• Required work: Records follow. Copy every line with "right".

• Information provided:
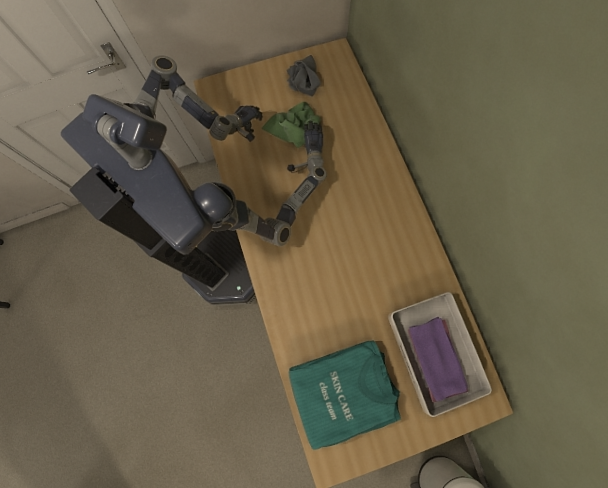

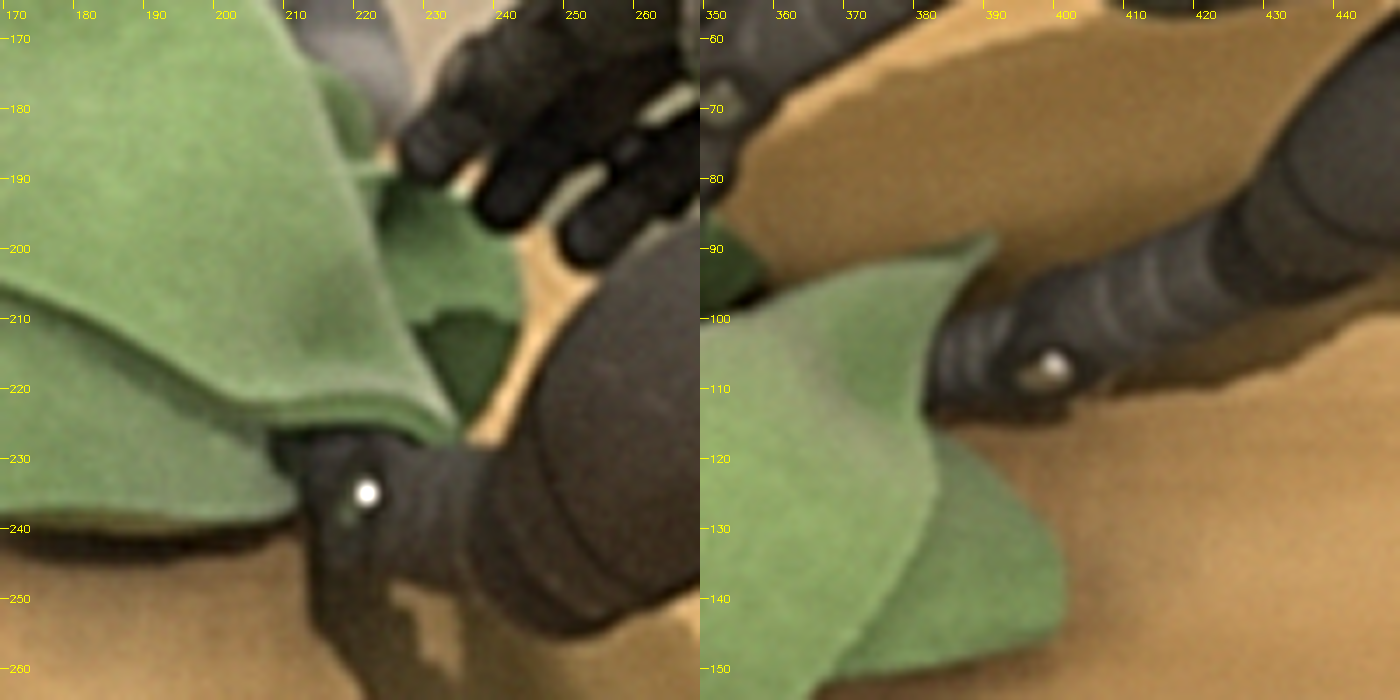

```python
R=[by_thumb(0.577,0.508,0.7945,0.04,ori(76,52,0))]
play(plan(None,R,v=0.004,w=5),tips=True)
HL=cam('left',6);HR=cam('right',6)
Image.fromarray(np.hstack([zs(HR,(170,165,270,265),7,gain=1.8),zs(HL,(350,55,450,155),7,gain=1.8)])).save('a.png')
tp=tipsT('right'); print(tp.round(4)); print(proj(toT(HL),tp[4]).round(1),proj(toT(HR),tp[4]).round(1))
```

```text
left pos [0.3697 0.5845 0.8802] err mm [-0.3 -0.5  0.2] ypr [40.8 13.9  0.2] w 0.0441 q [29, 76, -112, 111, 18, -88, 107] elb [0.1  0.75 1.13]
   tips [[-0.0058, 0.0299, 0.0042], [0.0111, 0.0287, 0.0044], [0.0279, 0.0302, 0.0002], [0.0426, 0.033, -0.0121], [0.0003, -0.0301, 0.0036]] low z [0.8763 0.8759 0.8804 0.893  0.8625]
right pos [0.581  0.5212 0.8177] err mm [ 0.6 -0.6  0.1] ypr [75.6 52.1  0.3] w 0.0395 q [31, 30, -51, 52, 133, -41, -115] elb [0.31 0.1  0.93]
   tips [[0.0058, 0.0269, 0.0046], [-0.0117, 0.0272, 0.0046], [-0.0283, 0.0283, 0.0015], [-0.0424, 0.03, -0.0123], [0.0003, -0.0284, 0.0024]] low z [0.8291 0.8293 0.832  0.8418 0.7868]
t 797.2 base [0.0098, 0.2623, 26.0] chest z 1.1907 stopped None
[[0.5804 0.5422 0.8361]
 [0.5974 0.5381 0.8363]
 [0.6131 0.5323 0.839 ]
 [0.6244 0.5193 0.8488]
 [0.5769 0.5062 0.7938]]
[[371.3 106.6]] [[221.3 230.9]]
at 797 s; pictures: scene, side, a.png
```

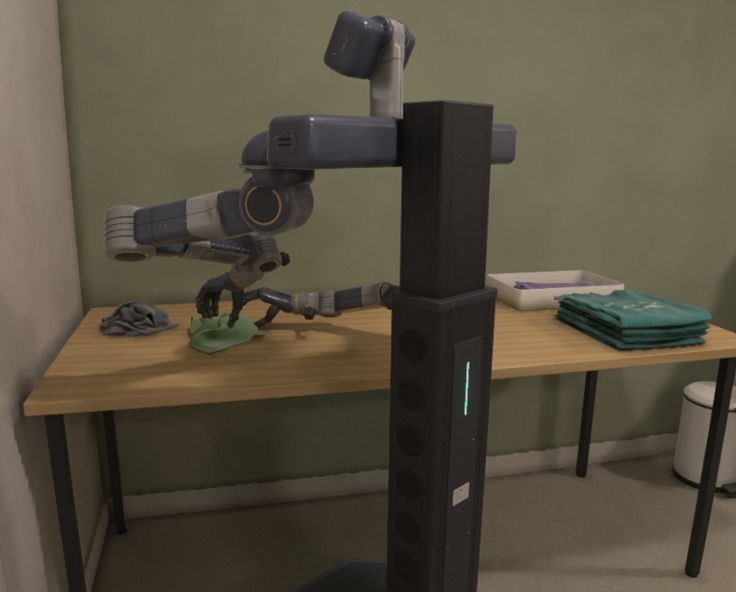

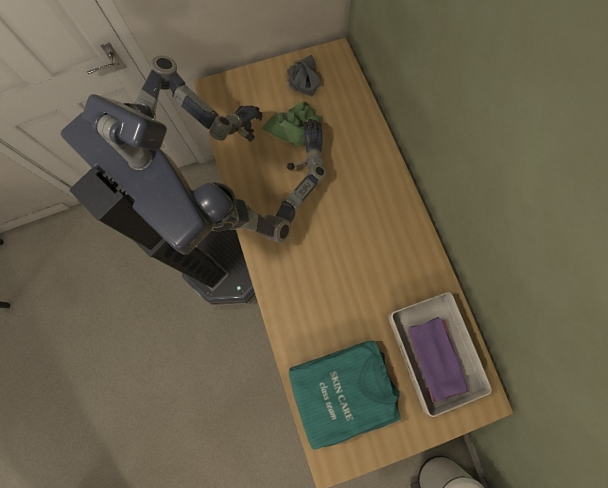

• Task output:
HL=cam('left',6);HR=cam('right',6)
tp=tipsT('right'); print(tp.round(4)); print(proj(toT(HL),tp[4]).round(1),proj(toT(HR),tp[4]).round(1))
right pos [0.581  0.5212 0.8177] err mm [ 0.6 -0.6  0.1] ypr [75.6 52.1  0.3] w 0.0395 q [31, 30, -51, 52, 133, -41, -115] elb [0.31 0.1  0.93]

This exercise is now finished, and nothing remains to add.